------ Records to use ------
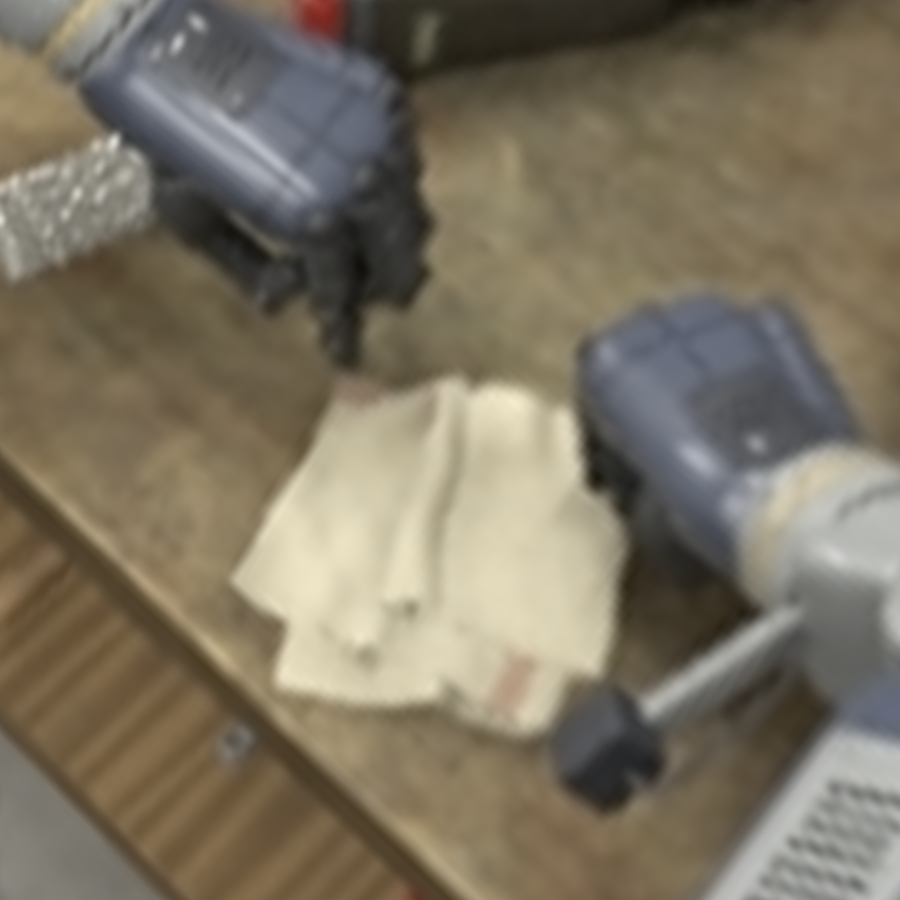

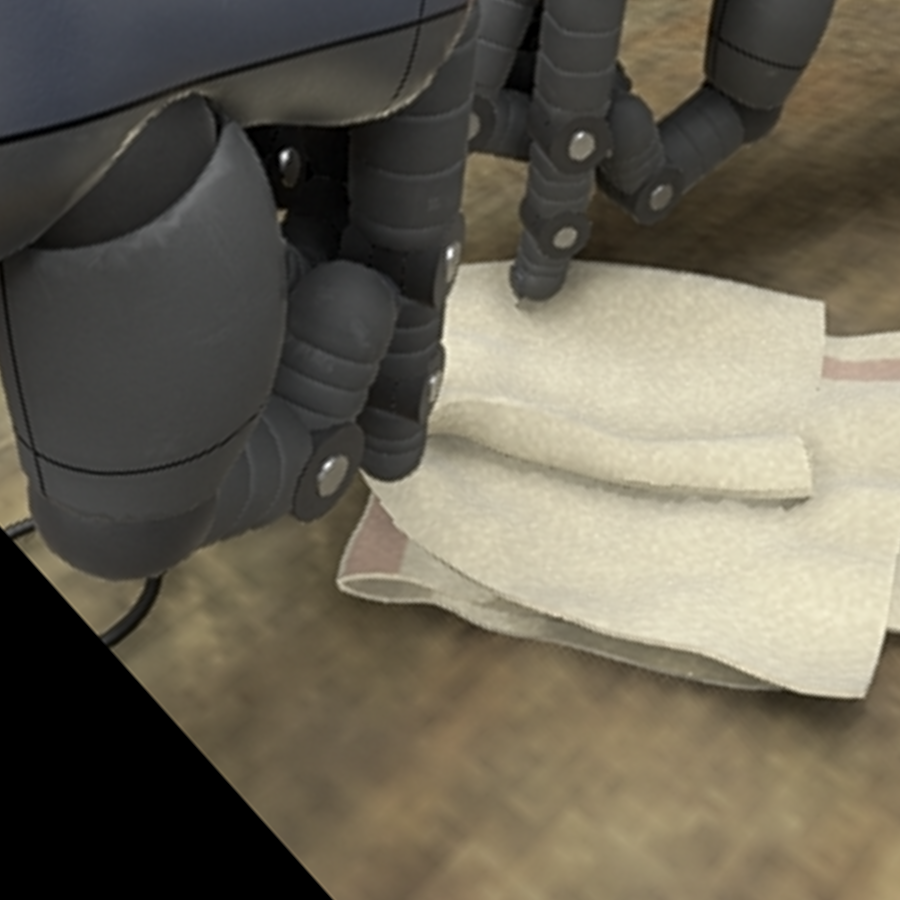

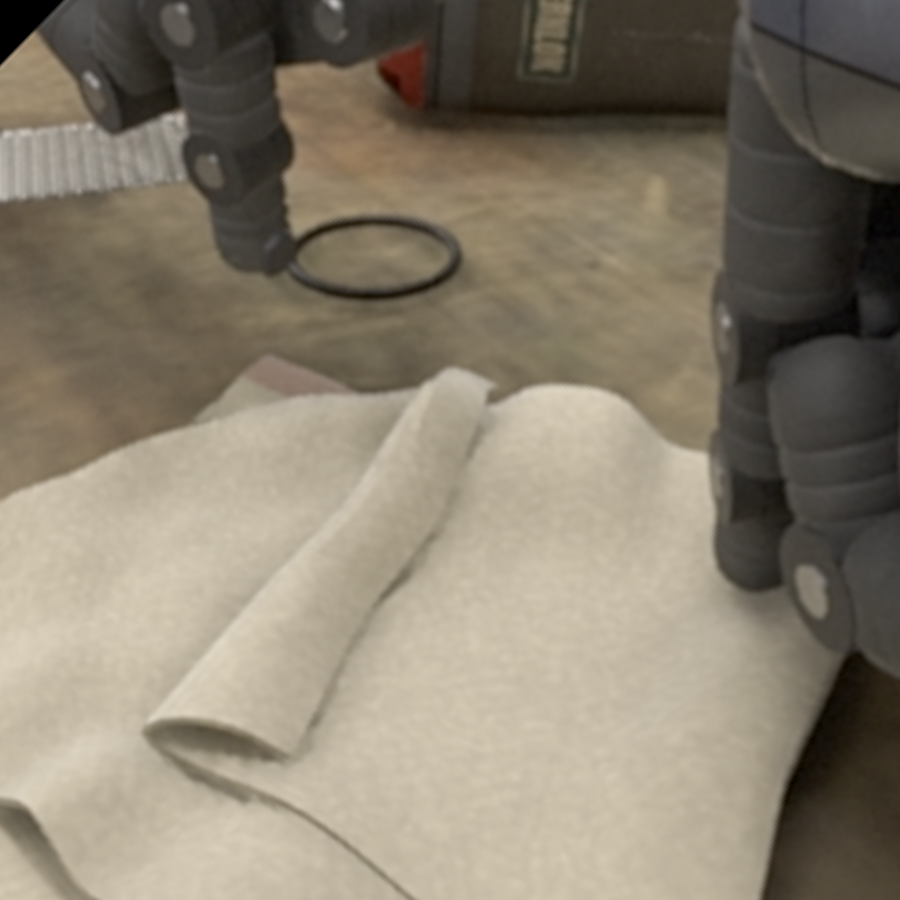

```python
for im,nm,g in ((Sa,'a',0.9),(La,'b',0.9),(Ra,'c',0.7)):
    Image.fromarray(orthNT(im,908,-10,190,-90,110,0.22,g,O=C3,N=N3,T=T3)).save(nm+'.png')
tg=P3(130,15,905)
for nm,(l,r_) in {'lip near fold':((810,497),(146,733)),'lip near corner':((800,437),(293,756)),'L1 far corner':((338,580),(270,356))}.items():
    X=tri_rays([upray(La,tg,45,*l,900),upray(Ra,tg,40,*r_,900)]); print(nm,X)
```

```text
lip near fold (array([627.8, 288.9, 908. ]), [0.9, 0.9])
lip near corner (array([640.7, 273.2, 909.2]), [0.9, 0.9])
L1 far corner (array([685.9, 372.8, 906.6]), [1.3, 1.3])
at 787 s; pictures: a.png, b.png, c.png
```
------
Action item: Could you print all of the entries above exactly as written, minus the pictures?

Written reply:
```python
for im,nm,g in ((Sa,'a',0.9),(La,'b',0.9),(Ra,'c',0.7)):
    Image.fromarray(orthNT(im,908,-10,190,-90,110,0.22,g,O=C3,N=N3,T=T3)).save(nm+'.png')
tg=P3(130,15,905)
for nm,(l,r_) in {'lip near fold':((810,497),(146,733)),'lip near corner':((800,437),(293,756)),'L1 far corner':((338,580),(270,356))}.items():
    X=tri_rays([upray(La,tg,45,*l,900),upray(Ra,tg,40,*r_,900)]); print(nm,X)
```

```text
lip near fold (array([627.8, 288.9, 908. ]), [0.9, 0.9])
lip near corner (array([640.7, 273.2, 909.2]), [0.9, 0.9])
L1 far corner (array([685.9, 372.8, 906.6]), [1.3, 1.3])
at 787 s; pictures: a.png, b.png, c.png
```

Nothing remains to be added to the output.